Back River settling tank

A photo by a Maryland state inspector shows a settling tank that he said had been rendered inactive from a buildup of solids. (Maryland Department of the Environment)

Warning of worsening problems at Baltimore’s troubled Back River sewage treatment plant, Maryland Environment Secretary Ben Grumbles ordered city officials Thursday to cease discharging inadequately treated wastewater immediately and bring the facility into compliance within 48 hours or face unspecified consequences.

Grumbles’ order comes on the heels of a March 22 inspection by the Maryland Department of the Environment that found treatment equipment throughout the plant broken down or in poor condition, leading to multiple discharge violations of excessive solids and nutrient pollution. Only 2 of 11 primary settling tanks — half the number the plant staff said were absolutely needed to handle waste adequately — were functioning properly, the inspector reported, while other treatment tanks were clogged with scum and vegetation.

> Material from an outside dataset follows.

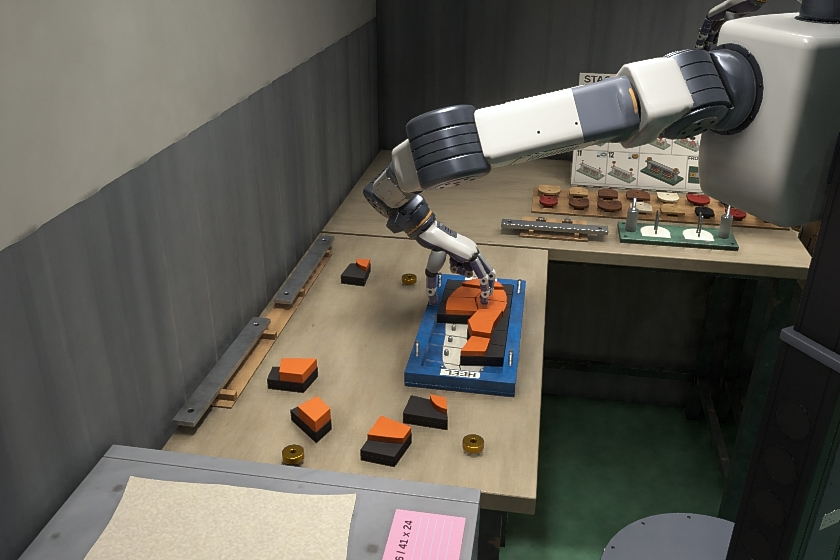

“The decline in the proper maintenance and operation of the plant risks catastrophic failures at the plant that may result in environmental harm as well as adverse public health and comfort effects,” the order said.

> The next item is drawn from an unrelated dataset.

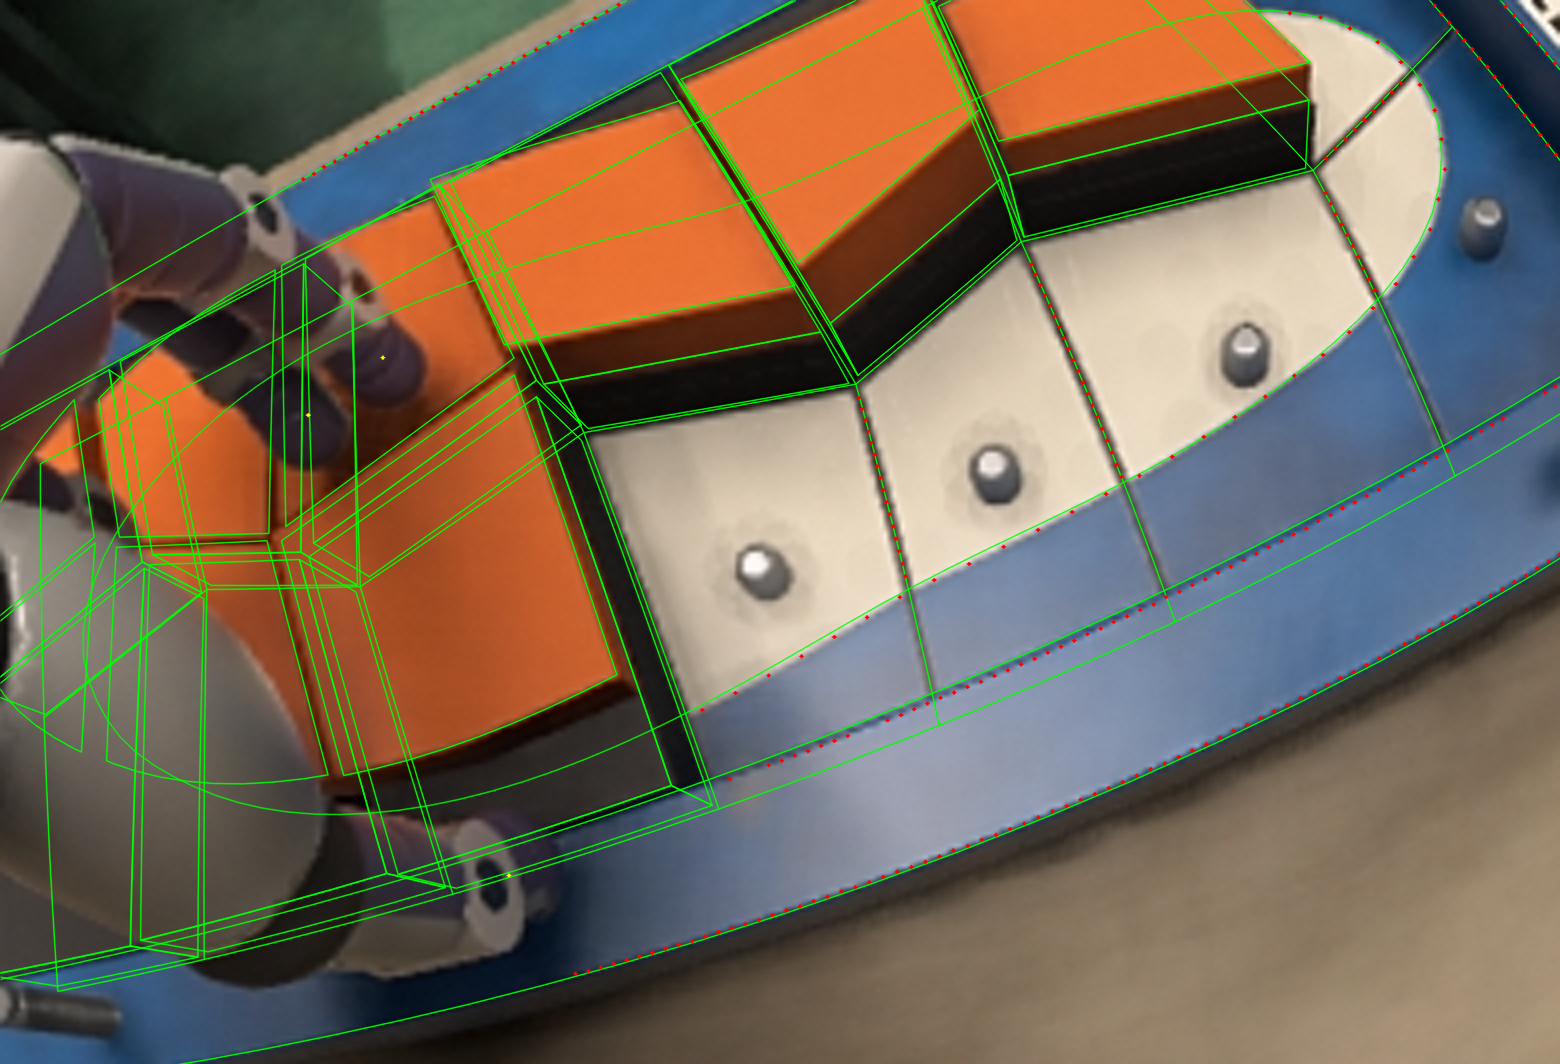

MDE already is in court seeking to force the city to remedy maintenance and operation problems at its Back River and Patapsco plants, Maryland’s two largest sewage treatment facilities. The state agency filed suit in January alleging numerous and ongoing discharge violations. The lawsuit, pending in Baltimore City Circuit Court, seeks civil penalties and an injunction requiring the city to take “all steps necessary” to come into compliance with its state-issued permits.

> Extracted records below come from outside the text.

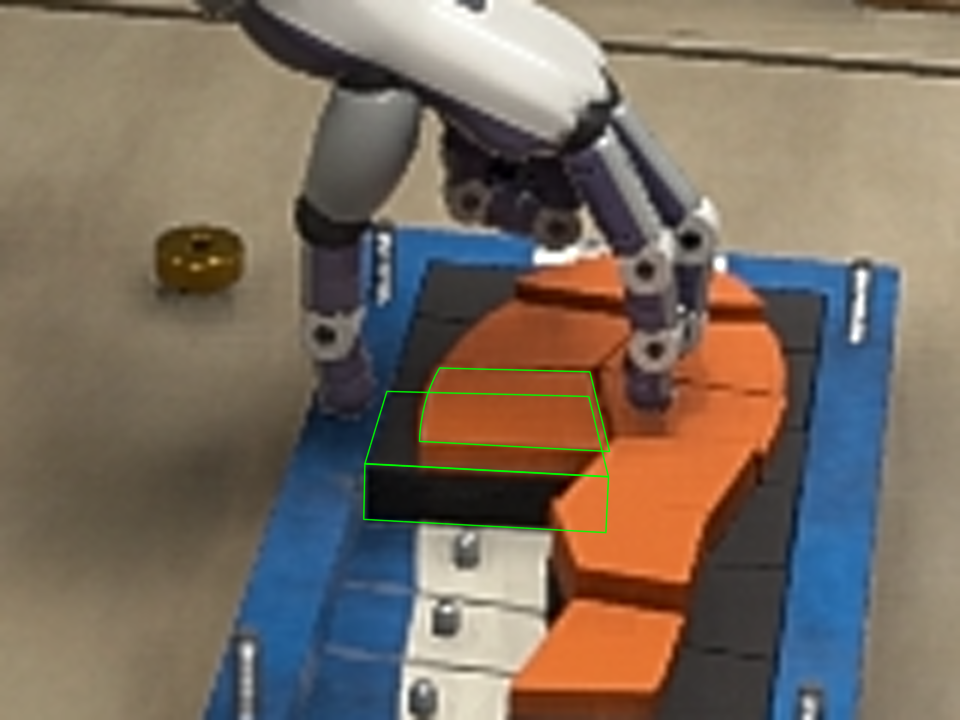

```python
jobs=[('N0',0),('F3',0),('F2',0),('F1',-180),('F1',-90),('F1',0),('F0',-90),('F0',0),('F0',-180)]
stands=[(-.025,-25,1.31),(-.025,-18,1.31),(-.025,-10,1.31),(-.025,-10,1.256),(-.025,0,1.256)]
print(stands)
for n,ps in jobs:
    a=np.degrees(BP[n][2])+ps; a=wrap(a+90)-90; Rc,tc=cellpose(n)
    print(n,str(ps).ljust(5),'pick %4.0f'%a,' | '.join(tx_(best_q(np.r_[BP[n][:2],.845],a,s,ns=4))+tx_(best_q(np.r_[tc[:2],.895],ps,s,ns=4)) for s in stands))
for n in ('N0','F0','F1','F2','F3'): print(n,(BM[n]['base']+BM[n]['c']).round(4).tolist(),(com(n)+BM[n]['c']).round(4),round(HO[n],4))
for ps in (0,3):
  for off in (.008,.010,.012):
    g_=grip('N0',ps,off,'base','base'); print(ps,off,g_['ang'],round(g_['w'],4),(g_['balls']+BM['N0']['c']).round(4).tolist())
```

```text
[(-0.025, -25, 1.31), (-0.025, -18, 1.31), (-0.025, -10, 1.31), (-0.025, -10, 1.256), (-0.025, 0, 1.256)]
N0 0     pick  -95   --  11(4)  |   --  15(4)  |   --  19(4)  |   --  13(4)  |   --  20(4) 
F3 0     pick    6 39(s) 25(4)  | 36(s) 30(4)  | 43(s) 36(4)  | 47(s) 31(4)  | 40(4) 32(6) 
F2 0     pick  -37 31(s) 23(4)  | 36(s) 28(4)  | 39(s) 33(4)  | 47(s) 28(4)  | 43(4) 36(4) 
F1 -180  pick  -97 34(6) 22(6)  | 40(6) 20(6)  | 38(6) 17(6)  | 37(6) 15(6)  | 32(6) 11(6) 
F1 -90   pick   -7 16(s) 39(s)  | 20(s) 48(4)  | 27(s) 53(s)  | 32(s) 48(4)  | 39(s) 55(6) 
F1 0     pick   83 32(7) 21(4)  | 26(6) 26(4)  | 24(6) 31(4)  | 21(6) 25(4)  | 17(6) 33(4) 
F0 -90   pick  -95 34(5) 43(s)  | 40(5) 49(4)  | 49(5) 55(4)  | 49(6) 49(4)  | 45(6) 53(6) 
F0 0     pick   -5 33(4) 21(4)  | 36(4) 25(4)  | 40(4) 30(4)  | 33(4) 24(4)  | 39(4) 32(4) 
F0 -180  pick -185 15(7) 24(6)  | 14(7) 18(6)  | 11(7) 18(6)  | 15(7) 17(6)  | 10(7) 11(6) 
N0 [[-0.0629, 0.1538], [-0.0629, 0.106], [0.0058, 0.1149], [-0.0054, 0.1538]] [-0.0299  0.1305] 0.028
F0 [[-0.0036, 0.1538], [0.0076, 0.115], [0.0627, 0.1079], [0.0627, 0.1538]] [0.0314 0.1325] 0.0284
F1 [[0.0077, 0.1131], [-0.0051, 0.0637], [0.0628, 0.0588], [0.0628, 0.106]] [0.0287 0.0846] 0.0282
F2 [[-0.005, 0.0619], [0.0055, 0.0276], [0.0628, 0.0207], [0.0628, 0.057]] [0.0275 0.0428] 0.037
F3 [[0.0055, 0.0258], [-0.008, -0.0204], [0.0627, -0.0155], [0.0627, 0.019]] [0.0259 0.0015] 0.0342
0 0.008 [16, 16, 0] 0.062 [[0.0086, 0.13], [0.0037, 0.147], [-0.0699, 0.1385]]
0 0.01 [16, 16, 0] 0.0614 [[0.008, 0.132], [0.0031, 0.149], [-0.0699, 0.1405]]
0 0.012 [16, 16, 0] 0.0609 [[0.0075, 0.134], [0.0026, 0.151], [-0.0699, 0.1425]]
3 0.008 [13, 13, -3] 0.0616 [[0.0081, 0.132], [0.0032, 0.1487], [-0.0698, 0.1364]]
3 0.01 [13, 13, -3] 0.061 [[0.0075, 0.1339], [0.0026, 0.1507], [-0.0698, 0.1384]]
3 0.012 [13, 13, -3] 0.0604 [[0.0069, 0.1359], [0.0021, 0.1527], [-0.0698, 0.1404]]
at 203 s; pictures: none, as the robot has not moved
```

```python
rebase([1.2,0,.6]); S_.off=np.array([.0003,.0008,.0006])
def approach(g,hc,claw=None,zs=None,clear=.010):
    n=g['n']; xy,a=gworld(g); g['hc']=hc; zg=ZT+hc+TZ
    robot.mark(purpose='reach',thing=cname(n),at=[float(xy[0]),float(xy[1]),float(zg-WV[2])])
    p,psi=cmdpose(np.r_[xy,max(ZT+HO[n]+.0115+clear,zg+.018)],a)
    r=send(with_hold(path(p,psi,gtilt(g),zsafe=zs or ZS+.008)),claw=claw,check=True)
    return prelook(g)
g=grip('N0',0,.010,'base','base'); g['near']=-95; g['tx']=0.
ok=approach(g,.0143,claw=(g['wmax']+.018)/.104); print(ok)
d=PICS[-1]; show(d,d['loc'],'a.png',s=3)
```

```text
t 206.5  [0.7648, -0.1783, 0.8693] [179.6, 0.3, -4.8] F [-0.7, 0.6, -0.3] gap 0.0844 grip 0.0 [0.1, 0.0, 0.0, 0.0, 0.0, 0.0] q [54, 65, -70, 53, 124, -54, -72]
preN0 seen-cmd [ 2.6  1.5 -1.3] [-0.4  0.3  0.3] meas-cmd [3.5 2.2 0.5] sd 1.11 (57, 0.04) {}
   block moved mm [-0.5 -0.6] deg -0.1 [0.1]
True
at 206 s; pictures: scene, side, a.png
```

In the new order, Grumbles directed the city to cease unpermitted discharges at once and bring the plant in line with its state-issued permit. And it gave the city 48 hours to provide “sufficient documentary evidence” that the plant is operating in compliance with all terms of its permit and is no longer discharging inadequately treated wastewater Into Back River, a Chesapeake Bay tributary.

Asked what remedies MDE would seek if its order is not met on time, spokesman Jay Apperson said officials would answer that after the 48-hour deadline is past. He noted that the inspection had found “dozens of problems, including equipment failures, inadequate operations, and significantly deferred maintenance which underscore the lack of properly trained staff.”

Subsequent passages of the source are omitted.